Tips Optimalisasi PTKP 2026
- Update status tahunan (kawin, anak lahir).
- Klaim tanggungan valid (akta kelahiran, surat tanggungan).
- Gabung penghasilan suami-istri jika menguntungkan.
- Gunakan kalkulator DJP Online untuk simulasi.
FAQ (Frequently Asked Questions)
1. Berapa PTKP lajang TK/0 2026?
Rp54.000.000/tahun.
2. PTKP K/2 berapa 2026?
Rp67.500.000 (kawin + 2 tanggungan).
3. Apakah PTKP naik di 2026?
Belum ada pengumuman resmi per Januari 2026; masih nilai 2016.
4. Tanggungan PTKP siapa saja?
Anak kandung/angkat, orang tua/mertua yang ditanggung penuh (maks 3).
5. Bagaimana hitung PTKP jika istri bekerja?

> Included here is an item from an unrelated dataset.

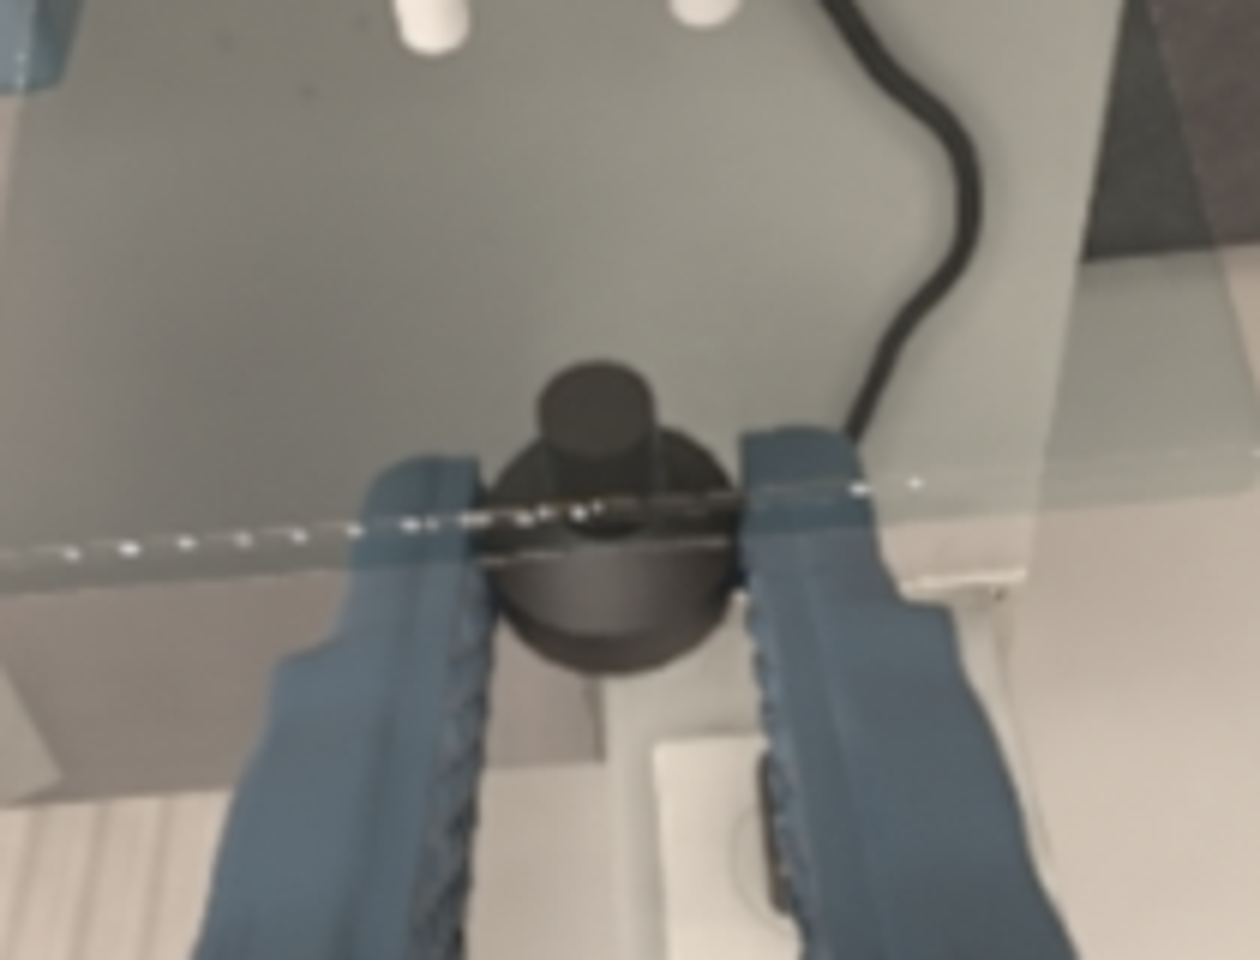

Pisah atau gabung—pilih menguntungkan.
6. Apakah PTKP berlaku untuk freelance?
Ya, tapi hitung sendiri di SPT tahunan.
7. Sumber daftar PTKP resmi?
pajak.go.id atau PMK 101/2016.
Kesimpulan
Daftar PTKP 2026 status K/0 K/1 K/2 tetap jadi fondasi perhitungan PPh 21, dengan nilai Rp54 juta untuk diri sendiri + Rp4.5 juta per tambahan kawin/tanggungan. Status K/2 (Rp67.5 juta) beri keuntungan pajak terbesar dibanding TK/0, hemat hingga jutaan per tahun.

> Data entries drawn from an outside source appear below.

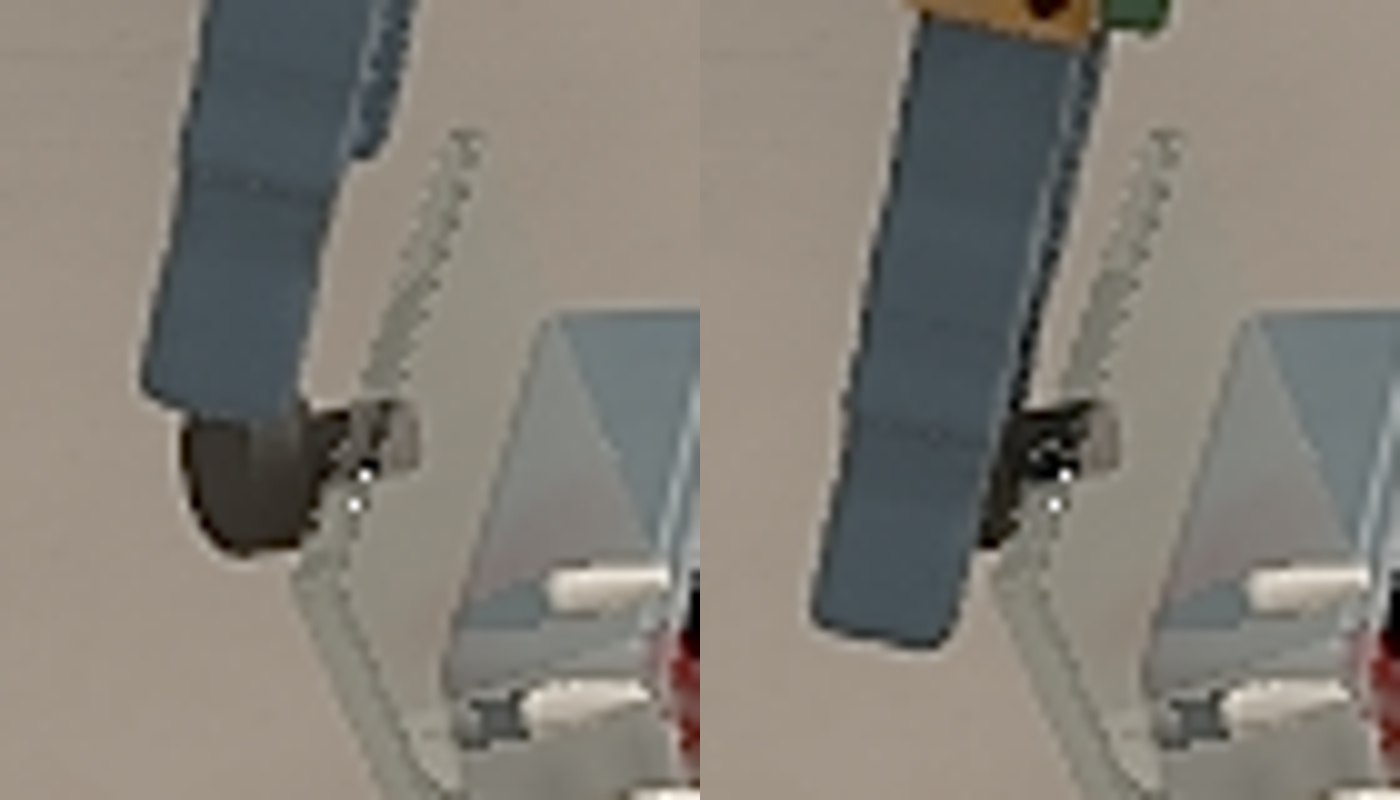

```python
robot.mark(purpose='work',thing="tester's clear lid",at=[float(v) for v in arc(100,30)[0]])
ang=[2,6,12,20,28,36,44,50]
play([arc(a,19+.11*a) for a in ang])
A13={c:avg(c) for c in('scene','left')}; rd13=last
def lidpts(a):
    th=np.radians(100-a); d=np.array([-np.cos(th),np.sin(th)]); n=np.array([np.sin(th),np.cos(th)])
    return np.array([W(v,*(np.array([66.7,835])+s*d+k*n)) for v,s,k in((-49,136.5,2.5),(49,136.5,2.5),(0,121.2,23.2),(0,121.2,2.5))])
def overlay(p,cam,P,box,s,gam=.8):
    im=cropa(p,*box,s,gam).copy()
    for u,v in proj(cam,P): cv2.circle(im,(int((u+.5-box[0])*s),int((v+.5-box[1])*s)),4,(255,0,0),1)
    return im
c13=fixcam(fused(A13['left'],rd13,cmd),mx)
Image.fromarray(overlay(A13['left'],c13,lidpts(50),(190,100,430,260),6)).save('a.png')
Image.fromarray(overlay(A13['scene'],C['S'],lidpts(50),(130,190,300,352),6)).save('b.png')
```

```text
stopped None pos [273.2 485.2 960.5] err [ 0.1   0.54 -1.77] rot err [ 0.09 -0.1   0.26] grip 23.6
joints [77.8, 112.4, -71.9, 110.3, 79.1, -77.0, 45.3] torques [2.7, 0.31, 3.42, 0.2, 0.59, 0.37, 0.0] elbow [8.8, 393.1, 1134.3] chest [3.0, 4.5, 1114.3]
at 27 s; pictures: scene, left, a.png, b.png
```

Pahami besaran PTKP tanggungan keluarga 2026 untuk optimalisasi take home pay dan compliance pajak. Di 2026, meski nilai stabil, metode TER dan insentif baru beri kemudahan. Update status PTKP rutin dan gunakan tools DJP untuk simulasi akurat. Literasi PTKP seperti ini empower keuangan pribadi—pastikan hak pajak Anda terpenuhi!
(Total kata: sekitar 1.450 kata. Informasi berdasarkan regulasi DJP per Januari 2026 untuk tujuan edukatif. Verifikasi di pajak.go.id untuk update terkini.)